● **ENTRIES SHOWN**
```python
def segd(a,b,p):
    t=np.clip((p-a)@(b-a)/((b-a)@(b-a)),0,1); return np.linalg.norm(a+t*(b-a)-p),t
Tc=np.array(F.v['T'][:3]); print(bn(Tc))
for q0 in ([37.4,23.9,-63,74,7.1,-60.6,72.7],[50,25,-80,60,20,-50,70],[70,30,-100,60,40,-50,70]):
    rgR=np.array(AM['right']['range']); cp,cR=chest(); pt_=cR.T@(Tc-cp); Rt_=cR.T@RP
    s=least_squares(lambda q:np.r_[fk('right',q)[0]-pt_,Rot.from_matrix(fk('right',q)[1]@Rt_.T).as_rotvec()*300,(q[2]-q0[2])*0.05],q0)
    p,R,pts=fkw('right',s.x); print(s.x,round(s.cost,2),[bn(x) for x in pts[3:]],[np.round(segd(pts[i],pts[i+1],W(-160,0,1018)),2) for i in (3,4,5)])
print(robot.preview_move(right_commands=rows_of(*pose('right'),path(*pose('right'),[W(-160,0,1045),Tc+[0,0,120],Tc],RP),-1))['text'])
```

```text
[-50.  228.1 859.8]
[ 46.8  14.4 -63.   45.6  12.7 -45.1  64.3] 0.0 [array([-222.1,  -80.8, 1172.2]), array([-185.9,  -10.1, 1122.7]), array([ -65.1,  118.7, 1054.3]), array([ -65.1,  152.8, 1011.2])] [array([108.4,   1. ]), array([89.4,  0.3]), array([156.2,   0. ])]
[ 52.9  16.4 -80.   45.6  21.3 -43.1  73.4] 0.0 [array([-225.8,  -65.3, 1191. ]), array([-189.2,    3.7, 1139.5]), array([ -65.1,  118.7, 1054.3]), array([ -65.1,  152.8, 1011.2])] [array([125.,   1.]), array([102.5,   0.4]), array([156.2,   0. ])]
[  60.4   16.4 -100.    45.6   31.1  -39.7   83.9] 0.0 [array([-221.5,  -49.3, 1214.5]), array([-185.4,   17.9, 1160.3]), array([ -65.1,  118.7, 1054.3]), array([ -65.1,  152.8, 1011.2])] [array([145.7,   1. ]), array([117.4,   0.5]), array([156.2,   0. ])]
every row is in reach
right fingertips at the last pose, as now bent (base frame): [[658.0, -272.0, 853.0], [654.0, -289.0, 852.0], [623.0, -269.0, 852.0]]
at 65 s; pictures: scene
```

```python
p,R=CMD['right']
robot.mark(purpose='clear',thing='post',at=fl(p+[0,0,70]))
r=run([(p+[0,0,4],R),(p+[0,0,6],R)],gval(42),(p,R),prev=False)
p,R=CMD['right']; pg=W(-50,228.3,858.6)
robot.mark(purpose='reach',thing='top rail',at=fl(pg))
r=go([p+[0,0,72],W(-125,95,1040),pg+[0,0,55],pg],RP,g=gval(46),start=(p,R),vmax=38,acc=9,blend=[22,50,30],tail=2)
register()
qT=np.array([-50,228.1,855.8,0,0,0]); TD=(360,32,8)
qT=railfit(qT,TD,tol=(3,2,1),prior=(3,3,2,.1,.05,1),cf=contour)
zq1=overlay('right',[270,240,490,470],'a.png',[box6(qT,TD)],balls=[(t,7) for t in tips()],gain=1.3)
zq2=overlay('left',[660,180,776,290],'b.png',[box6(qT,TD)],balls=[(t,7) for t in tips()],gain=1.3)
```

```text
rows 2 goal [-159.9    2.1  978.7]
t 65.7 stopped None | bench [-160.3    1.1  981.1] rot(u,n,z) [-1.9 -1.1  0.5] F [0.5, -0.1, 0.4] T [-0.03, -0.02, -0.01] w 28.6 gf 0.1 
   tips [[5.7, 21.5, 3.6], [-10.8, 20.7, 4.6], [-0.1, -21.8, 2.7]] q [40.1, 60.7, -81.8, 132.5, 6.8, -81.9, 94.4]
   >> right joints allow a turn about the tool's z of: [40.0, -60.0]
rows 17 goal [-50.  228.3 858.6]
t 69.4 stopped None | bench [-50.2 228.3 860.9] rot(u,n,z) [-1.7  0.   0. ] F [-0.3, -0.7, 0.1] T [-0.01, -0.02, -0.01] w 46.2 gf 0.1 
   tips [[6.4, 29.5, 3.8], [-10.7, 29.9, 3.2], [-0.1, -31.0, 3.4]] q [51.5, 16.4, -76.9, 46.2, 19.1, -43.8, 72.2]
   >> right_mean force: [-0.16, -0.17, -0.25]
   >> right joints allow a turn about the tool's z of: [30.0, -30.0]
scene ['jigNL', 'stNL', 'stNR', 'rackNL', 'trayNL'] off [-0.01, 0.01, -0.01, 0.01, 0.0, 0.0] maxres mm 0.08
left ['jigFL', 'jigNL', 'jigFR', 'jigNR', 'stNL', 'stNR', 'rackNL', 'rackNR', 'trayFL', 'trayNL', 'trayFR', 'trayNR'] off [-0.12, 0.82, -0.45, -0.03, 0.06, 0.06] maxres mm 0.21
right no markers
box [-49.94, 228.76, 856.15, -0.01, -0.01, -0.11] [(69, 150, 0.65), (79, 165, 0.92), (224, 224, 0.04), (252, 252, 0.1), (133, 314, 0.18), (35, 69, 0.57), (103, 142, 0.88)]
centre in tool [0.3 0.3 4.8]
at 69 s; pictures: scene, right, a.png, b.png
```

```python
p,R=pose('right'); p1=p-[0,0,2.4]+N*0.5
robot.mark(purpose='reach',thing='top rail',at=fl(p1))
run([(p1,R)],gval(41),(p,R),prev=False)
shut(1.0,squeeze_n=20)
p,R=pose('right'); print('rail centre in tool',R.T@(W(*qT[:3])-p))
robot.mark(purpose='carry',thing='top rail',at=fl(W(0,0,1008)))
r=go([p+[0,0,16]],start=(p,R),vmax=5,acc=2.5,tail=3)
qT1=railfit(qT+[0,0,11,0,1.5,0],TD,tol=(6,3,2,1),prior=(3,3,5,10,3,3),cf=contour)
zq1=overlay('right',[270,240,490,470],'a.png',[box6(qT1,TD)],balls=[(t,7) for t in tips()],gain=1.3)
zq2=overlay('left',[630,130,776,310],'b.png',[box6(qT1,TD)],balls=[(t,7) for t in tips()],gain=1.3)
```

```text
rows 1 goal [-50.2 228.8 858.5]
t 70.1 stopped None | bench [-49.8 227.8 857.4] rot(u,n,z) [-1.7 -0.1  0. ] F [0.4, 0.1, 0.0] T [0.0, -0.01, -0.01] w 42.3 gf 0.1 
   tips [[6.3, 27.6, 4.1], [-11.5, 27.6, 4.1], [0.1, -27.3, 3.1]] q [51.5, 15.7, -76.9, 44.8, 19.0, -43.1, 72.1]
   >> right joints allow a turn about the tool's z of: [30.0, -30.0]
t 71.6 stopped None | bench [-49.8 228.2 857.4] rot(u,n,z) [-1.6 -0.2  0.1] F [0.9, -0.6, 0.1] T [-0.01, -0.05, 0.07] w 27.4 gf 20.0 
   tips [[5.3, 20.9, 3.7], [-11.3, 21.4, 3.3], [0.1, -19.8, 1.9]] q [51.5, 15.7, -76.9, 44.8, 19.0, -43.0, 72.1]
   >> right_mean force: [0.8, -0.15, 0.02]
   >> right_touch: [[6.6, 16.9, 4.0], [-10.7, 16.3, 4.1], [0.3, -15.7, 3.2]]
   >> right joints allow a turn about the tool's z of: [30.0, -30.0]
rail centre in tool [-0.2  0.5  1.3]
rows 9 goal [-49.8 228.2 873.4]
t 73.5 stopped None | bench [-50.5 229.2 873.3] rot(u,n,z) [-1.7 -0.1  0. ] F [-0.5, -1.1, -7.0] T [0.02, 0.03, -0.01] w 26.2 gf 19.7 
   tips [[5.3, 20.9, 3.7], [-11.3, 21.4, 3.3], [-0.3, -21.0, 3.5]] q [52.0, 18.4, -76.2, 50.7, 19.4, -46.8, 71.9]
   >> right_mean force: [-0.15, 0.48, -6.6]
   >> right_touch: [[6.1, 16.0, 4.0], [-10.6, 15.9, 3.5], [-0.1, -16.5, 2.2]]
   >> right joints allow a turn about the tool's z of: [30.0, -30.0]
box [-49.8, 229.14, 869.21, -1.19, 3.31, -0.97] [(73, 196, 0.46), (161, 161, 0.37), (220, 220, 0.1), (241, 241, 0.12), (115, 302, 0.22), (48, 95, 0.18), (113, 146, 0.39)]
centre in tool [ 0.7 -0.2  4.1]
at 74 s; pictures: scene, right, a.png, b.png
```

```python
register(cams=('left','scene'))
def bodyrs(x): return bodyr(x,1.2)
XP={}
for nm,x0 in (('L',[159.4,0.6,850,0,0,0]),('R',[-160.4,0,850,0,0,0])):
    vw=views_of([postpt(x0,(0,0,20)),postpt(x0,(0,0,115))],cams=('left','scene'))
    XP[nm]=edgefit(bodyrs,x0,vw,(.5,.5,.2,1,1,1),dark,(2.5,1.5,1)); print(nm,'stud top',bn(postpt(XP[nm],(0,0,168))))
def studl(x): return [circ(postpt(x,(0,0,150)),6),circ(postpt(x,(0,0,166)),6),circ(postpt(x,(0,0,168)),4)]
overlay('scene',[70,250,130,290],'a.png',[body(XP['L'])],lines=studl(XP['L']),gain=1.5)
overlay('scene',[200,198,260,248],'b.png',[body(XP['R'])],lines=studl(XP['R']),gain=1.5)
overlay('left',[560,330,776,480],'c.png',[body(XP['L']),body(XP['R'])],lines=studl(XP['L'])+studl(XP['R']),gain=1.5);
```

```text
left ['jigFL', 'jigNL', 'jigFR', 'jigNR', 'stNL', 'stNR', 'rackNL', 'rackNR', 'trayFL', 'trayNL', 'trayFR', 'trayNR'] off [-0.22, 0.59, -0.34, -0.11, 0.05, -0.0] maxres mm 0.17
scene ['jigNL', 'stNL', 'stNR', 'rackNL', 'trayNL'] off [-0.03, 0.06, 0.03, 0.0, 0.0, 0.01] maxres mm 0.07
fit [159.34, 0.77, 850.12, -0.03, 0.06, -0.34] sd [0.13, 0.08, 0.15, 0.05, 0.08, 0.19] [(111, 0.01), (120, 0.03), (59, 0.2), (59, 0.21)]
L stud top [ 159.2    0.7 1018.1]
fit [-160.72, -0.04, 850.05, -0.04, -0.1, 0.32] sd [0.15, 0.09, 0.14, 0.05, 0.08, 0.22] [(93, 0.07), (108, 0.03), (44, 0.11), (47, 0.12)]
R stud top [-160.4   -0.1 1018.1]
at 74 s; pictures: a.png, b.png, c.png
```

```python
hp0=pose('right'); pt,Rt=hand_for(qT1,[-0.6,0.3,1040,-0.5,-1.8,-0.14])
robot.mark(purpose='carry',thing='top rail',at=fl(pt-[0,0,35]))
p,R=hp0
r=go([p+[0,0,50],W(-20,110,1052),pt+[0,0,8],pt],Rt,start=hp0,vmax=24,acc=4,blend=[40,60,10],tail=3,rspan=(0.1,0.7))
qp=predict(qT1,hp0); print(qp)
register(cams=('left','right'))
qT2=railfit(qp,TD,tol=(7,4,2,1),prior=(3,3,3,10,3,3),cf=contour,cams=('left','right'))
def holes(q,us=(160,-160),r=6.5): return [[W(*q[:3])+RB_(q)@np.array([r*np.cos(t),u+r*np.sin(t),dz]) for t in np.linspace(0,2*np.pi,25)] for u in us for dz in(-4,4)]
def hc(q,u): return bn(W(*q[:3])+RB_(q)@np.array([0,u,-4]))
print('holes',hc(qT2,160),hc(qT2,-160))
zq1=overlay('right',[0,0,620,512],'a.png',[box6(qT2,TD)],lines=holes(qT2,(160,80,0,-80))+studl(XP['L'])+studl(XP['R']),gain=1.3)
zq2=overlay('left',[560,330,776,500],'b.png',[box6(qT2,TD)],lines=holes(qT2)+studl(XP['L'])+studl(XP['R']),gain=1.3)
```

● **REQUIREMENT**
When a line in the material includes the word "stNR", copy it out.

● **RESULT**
scene ['jigNL', 'stNL', 'stNR', 'rackNL', 'trayNL'] off [-0.01, 0.01, -0.01, 0.01, 0.0, 0.0] maxres mm 0.08
left ['jigFL', 'jigNL', 'jigFR', 'jigNR', 'stNL', 'stNR', 'rackNL', 'rackNR', 'trayFL', 'trayNL', 'trayFR', 'trayNR'] off [-0.12, 0.82, -0.45, -0.03, 0.06, 0.06] maxres mm 0.21
left ['jigFL', 'jigNL', 'jigFR', 'jigNR', 'stNL', 'stNR', 'rackNL', 'rackNR', 'trayFL', 'trayNL', 'trayFR', 'trayNR'] off [-0.22, 0.59, -0.34, -0.11, 0.05, -0.0] maxres mm 0.17
scene ['jigNL', 'stNL', 'stNR', 'rackNL', 'trayNL'] off [-0.03, 0.06, 0.03, 0.0, 0.0, 0.01] maxres mm 0.07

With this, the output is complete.